The Kambojs also seek civil penalties for the defendants' alleged failure to supply the documents they requested under 29 U.S.C. § 1132(c). (Docket Entry No. 1 at ¶¶ 59-69). That statute states that “[a]ny administrator . . . who fails or refuses to comply with a request for any information which such administrator is required by this subchapter to furnish” can be held personally liable. 29 U.S.C. § 1132(c)(1)(B) (emphasis added). An “administrator” is “the person specifically so designated by the terms of the instrument under which the plan is operated,” or, “if an administrator is not so designated, the plan sponsor.” Id. § 1002(16)(A). Because the Kambojs have not alleged facts showing that the Plan is its own named administrator, they have failed to state a claim under 29 U.S.C. § 1132(c) against the Plan. See Conn. Gen. Life Ins. Co. v.

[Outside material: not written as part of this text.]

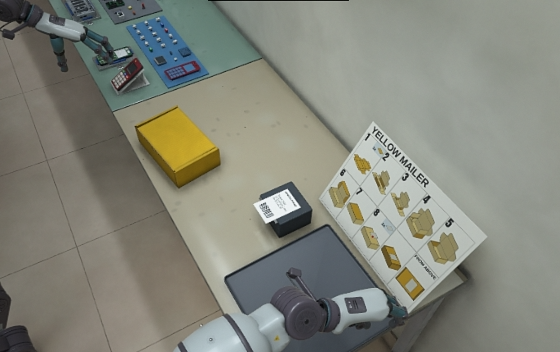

Humble Surgical Hosp., L.L.C., 878 F.3d 478, 486-87 (5th Cir. 2017) (reversing a 29 U.S.C. § 1132(c) award against an entity that was not the named plan administrator, the plan sponsor, or otherwise designated as the administrator).

Both claims against the Plan are dismissed, and because amendment would be futile, the dismissal is with prejudice.

B. The Claims against Shell

1. The Breach of Fiduciary Duty Claim

Shell argues that the Kambojs' breach of fiduciary duty claim must be dismissed because the Kambojs seek individual relief and have not alleged any damage to the Plan. (Docket Entry No. 11 at 5-6). The Kambojs seek relief in the form of a reduction of Shell's subrogation interest “by the amount of usual and customary charges paid to a Houston area surgical assistant.” (Docket Entry No. 1 at 13). The Kambojs' response to the motion to dismiss clarifies that this relief would increase their net recovery from their personal injury lawsuit. (Docket Entry No. 16 at 6).

The Kambojs also seek “[a]ll such other relief, whether at law or in equity, to which [they] may show themselves justly entitled.” (Docket Entry No. 1 at 13).

“ERISA provides that an employer who sponsors an employee plan may also serve as a fiduciary of that plan.” Kirschbaum v. Reliant Energy, Inc., 526 F.3d 243, 248 (5th Cir. 2008). “The statute imposes on the employer-fiduciary . . . strict statutory duties, including loyalty, prudence, and diversification.” Id. An employer-fiduciary must “discharge his duties with respect to a plan solely in the interest of the participants and beneficiaries and . . . for the exclusive purpose of . . . providing benefits to participants and their beneficiaries . . . [and] defraying reasonable expenses of administering the plan.” 29 U.S.C. § 1104(a)(1).

Plan participants or beneficiaries can sue for breaches of fiduciary duty under multiple sections of ERISA. Compare, e.g., Massachusetts Mut. Life Ins. Co. v. Russell, 473 U.S. 134, 140 (1985) (a breach of fiduciary duty claim brought under 29 U.S.C. §§ 1109 and 1132(a)(2)) with Manuel v. Turner Indus. Grp., L.L.C., 905 F.3d 859, 863-66 (5th Cir. 2018) (a breach of fiduciary duty claim brought under 29 U.S.C. § 1132(a)(3)).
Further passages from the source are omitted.